How Can Time Series Analysis Benefit From Multiple Modalities? A Survey and Outlook

TL;DR

This paper presents the first comprehensive survey of Multiple Modalities for Time Series Analysis (MM4TSA), outlining three core approaches: TimeAsX (reusing foundation models from other modalities), Time+X (multimodal extensions), and Time2X/X2Time (cross-modality interaction). It categorizes work by modality (text, image, audio, table) and domain (finance, medicine, spatial-temporal), discusses practical datasets and fusion strategies, and identifies key gaps such as modality selection, heterogeneous integration, and unseen-task generalization.
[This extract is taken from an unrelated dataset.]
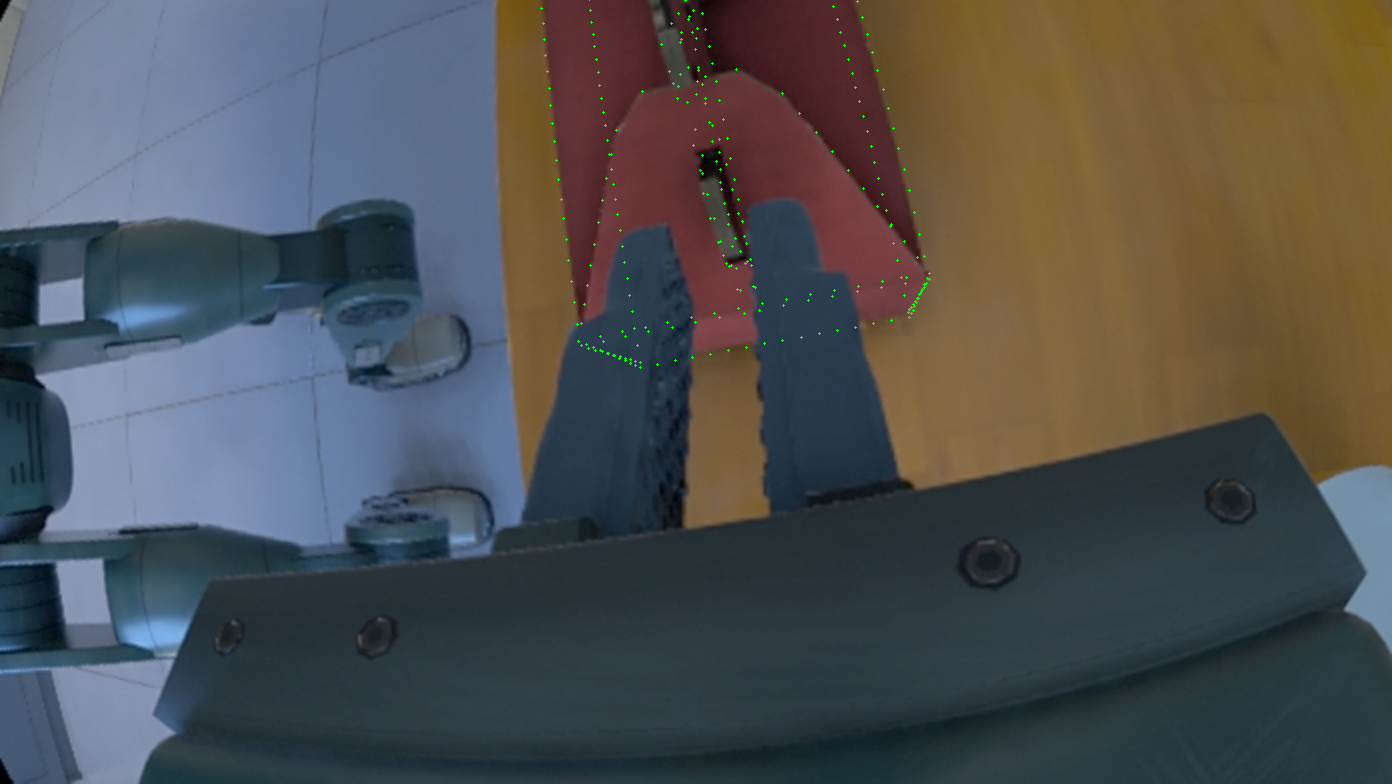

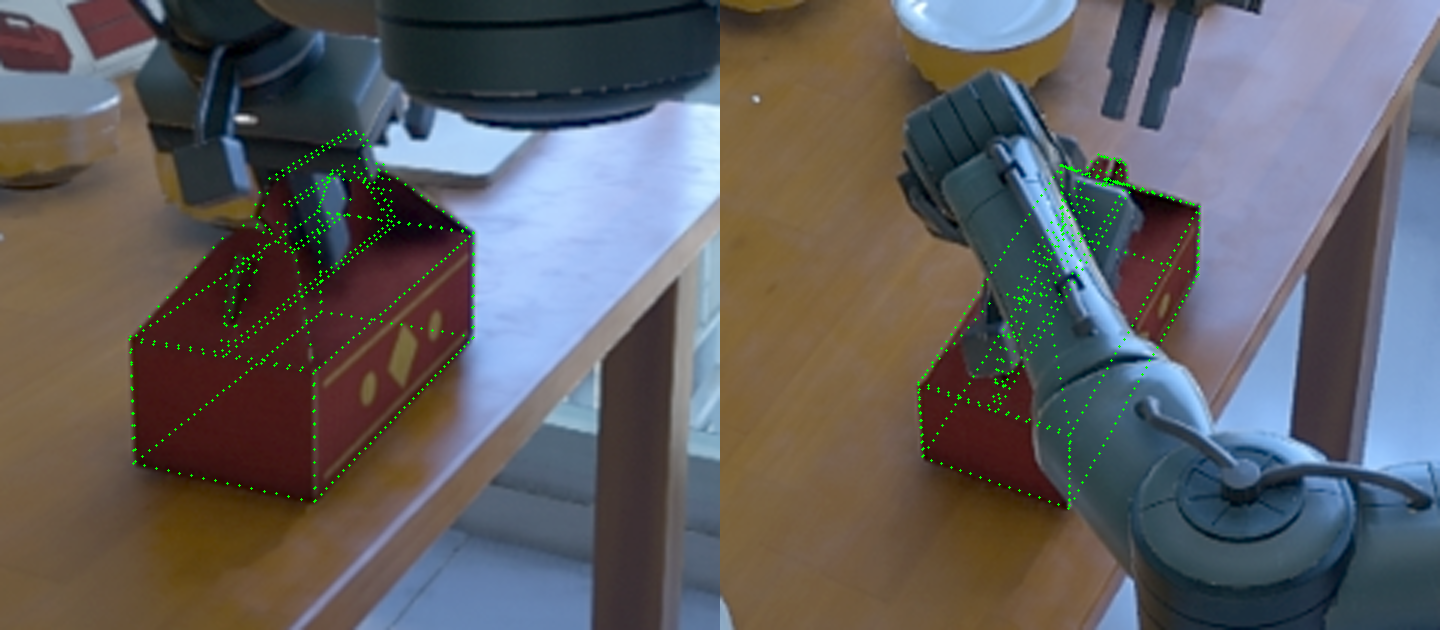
The authors propose benchmarks and reasoning-based methods to advance the field and provide an up-to-date GitHub resource with papers and datasets. Overall, the survey highlights the value of leveraging multi-modal information to enhance TSA performance, interpretability, and applicability across diverse domains.

Abstract

Time series analysis (TSA) is a longstanding research topic in the data mining community and has wide real-world significance. Compared to "richer" modalities such as language and vision, which have recently experienced explosive development and are densely connected, the time-series modality remains relatively underexplored and isolated. We notice that many recent TSA works have formed a new research field, i.e., Multiple Modalities for TSA (MM4TSA). In general, these MM4TSA works follow a common motivation: how TSA can benefit from multiple modalities. This survey is the first to offer a comprehensive review and a detailed outlook for this emerging field. Specifically, we systematically discuss three benefits: (1) reusing foundation models of other modalities for efficient TSA, (2) multimodal extension for enhanced TSA, and (3) cross-modality interaction for advanced TSA. We further group the works by the introduced modality type, including text, images, audio, tables, and others, within each perspective. Finally, we identify the gaps with future opportunities, including the reused modalities selections, heterogeneous modality combinations, and unseen tasks generalizations, corresponding to the three benefits. We release an up-to-date GitHub repository that includes key papers and resources.

Paper Structure

This paper contains 67 sections, 3 figures, 1 table.

Figures (3)

  • Figure 1: Illustration of three approaches of multiple modalities for TSA (MM4TSA). These three MM4TSA approaches empower TSA from modality reusing, multimodal enhancement, and cross-modal interaction, respectively.
  • Figure 2: A comprehensive taxonomy of MM4TSA. Multiple Modalities For TSA (MM4TSA) is organized into four stages, starting with the benefit approaches (i.e., TimeAsX, Time+X, Time2X & X2Time), followed by modality types (i.e., text, image, audio and table, if available), domain-specific applications (i.e., financial, medical, spatial-temporal TSA) and finally, the gaps and outlooks. For branches with extensive existing research, especially Time As Text (§\ref{['sec:timeAsText']}), Time As Image (§\ref{['sec:timeAsImage']}), and Time + Text (§\ref{['sec:timeWithText']}), we further divide them into more detailed subcategories.
  • Figure 3: Taxonomy of Modality Fusion Solutions.